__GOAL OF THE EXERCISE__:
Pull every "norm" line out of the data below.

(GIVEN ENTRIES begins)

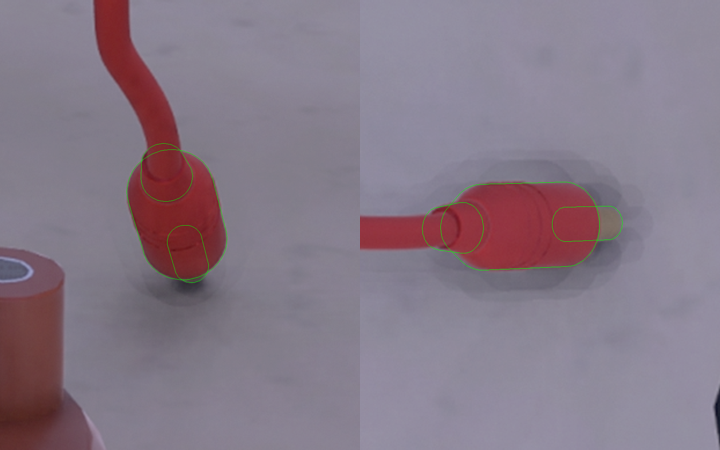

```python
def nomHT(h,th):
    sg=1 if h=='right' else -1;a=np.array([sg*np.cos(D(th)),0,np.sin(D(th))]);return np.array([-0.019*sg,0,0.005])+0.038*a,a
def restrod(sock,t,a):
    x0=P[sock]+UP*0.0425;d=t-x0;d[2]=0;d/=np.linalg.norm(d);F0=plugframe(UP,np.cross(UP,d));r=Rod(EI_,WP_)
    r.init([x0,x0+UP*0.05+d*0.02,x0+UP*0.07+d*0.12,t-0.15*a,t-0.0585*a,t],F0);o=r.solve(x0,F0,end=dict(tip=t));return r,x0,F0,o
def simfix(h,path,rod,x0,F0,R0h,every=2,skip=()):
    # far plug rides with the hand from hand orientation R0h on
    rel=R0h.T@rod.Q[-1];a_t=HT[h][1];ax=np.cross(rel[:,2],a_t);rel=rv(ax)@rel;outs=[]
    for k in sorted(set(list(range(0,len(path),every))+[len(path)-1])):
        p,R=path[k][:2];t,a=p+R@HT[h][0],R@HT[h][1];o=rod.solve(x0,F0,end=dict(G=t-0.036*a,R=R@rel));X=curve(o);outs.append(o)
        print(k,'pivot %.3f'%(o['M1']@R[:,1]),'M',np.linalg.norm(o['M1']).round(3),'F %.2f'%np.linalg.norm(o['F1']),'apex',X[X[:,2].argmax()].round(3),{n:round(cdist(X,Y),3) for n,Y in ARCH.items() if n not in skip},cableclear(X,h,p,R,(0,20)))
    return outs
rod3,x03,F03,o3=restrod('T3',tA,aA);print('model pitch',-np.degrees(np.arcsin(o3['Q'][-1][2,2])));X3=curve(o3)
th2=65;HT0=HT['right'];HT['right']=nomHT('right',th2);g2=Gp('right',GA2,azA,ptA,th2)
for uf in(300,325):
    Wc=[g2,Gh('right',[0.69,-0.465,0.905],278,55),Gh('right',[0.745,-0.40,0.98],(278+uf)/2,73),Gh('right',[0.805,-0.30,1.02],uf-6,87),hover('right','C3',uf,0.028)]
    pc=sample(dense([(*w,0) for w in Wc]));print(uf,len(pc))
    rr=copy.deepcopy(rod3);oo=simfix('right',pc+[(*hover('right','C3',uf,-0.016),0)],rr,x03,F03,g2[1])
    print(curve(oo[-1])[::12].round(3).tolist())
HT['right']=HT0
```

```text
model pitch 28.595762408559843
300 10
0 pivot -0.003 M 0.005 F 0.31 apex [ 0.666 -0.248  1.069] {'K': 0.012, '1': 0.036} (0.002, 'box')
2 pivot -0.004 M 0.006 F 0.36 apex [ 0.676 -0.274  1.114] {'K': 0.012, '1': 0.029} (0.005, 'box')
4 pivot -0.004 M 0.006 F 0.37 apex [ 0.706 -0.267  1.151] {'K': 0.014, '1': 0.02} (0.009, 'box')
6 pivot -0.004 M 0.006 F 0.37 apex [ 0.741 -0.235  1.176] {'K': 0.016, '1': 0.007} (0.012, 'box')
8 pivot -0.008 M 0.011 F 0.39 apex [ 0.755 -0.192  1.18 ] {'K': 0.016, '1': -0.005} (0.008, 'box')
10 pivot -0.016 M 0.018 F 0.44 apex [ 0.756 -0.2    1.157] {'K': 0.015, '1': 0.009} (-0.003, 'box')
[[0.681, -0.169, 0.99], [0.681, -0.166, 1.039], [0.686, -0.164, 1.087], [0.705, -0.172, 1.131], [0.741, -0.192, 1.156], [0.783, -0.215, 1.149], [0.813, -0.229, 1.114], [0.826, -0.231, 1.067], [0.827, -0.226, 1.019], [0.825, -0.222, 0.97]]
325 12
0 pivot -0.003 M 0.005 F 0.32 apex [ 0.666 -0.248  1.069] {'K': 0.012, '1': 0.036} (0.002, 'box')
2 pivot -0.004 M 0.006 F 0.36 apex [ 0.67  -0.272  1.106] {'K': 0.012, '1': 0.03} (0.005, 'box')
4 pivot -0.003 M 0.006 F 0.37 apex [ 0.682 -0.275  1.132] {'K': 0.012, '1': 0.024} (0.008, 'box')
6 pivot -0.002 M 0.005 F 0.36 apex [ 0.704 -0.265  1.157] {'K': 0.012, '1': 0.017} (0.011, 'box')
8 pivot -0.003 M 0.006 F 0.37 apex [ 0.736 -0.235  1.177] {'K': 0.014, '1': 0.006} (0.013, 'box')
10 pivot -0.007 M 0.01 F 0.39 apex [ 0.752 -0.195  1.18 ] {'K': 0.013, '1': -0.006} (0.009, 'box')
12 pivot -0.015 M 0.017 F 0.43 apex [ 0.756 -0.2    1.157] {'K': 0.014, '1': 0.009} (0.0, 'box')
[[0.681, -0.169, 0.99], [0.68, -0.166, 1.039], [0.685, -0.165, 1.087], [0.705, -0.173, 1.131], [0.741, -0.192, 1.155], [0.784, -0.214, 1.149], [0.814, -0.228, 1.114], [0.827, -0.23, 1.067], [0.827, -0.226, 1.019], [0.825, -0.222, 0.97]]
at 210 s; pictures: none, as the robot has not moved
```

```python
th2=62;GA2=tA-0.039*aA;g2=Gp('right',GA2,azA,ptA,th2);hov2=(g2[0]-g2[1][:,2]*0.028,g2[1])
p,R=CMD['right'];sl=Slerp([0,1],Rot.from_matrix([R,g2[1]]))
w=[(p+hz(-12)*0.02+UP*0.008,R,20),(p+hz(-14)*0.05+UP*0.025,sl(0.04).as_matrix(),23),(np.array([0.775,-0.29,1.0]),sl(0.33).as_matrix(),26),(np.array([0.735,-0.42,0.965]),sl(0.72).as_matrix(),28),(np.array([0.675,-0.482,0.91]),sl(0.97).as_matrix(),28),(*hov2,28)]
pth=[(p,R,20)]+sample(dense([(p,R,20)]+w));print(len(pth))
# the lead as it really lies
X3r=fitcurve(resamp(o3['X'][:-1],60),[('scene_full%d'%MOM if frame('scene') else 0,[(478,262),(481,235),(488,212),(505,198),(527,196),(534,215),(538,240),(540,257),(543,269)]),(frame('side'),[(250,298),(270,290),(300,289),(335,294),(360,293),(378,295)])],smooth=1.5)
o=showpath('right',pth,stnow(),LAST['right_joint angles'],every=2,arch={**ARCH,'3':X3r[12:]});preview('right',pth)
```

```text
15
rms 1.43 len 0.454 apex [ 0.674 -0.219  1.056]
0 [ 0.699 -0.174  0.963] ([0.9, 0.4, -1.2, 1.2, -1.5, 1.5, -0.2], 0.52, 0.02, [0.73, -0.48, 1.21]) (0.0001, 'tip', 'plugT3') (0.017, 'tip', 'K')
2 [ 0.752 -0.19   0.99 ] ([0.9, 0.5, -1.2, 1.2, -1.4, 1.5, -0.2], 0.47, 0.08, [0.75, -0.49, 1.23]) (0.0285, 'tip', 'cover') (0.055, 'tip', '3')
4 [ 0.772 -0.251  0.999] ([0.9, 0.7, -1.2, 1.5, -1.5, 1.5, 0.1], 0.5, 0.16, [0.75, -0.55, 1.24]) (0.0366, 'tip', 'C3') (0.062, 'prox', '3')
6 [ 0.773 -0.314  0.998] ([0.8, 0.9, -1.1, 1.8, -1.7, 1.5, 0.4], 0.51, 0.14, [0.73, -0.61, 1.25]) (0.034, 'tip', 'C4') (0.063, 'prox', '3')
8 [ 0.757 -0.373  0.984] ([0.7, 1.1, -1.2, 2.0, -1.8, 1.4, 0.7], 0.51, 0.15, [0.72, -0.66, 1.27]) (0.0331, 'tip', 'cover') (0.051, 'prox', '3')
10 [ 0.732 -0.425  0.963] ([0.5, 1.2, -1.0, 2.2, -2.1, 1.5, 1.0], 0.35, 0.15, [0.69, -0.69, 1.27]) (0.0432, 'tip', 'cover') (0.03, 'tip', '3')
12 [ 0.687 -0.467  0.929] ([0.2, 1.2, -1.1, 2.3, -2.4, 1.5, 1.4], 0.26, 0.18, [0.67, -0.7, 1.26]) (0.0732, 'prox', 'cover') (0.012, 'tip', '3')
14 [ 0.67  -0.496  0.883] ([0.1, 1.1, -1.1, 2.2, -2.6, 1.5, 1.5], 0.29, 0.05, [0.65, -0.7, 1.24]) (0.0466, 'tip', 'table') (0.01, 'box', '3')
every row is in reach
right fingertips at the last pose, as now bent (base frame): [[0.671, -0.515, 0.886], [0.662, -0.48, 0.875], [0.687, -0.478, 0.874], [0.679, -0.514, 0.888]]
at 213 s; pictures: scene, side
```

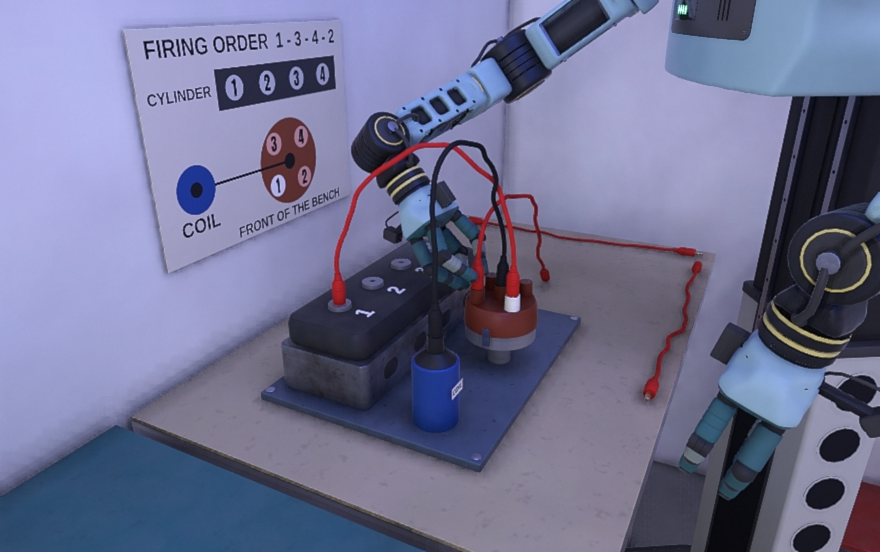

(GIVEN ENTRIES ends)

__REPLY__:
    x0=P[sock]+UP*0.0425;d=t-x0;d[2]=0;d/=np.linalg.norm(d);F0=plugframe(UP,np.cross(UP,d));r=Rod(EI_,WP_)
        print(k,'pivot %.3f'%(o['M1']@R[:,1]),'M',np.linalg.norm(o['M1']).round(3),'F %.2f'%np.linalg.norm(o['F1']),'apex',X[X[:,2].argmax()].round(3),{n:round(cdist(X,Y),3) for n,Y in ARCH.items() if n not in skip},cableclear(X,h,p,R,(0,20)))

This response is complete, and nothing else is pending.